We evaluated Hao2 expression by qRT-PCR in the following rodent models of hepatocarcinogenesis: the Resistant-Hepatocyte, the CMD and the chronic DENA rat models, and the TCPOBOP/DENA and TCPOBOP only mouse models. Microarray and qRT-PCR analyses were performed on two cohorts of human hepatocellular carcinoma (HCC) patients. Rat HCC cells were transduced by a Hao2 encoding lentiviral vector and grafted in mice.

Results

Downregulation of Hao2 was observed in all investigated rodent models of hepatocarcinogenesis.
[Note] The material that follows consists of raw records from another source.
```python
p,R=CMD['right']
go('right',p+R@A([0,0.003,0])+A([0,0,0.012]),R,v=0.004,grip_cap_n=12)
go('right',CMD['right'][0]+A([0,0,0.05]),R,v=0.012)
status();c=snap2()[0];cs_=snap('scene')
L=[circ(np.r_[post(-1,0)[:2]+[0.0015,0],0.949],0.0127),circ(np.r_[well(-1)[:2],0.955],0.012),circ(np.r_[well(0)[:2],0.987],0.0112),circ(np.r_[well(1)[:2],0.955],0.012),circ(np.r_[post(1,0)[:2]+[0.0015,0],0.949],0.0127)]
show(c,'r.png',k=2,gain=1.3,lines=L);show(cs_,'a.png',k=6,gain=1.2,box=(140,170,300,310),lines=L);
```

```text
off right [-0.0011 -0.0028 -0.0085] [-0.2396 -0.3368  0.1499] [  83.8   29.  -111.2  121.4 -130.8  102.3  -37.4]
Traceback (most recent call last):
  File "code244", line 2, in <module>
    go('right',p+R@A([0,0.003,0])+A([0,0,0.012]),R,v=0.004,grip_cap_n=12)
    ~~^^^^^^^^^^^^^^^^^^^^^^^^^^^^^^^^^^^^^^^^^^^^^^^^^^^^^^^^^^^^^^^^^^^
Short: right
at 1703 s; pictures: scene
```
Interestingly, Hao2 mRNA levels were also profoundly downregulated in early preneoplastic lesions. Moreover, HAO2 mRNA levels were strongly downregulated in two distinct series of human HCCs, when compared to both normal and cirrhotic peri-tumoral liver. HAO2 levels were inversely correlated with grading, overall survival and metastatic ability. Finally, exogenous expression of Hao2 in rat cells impaired their tumorigenic ability.

Conclusion

Our work identifies for the first time the oncosuppressive role of the metabolic gene Hao2. Indeed, its expression is severely decreased in HCC of different species and etiology, and its reintroduction in HCC cells profoundly impairs tumorigenesis. We also demonstrate that dysregulation of HAO2 is a very early event in the development of HCC and it may represent a useful diagnostic and prognostic marker for human HCC.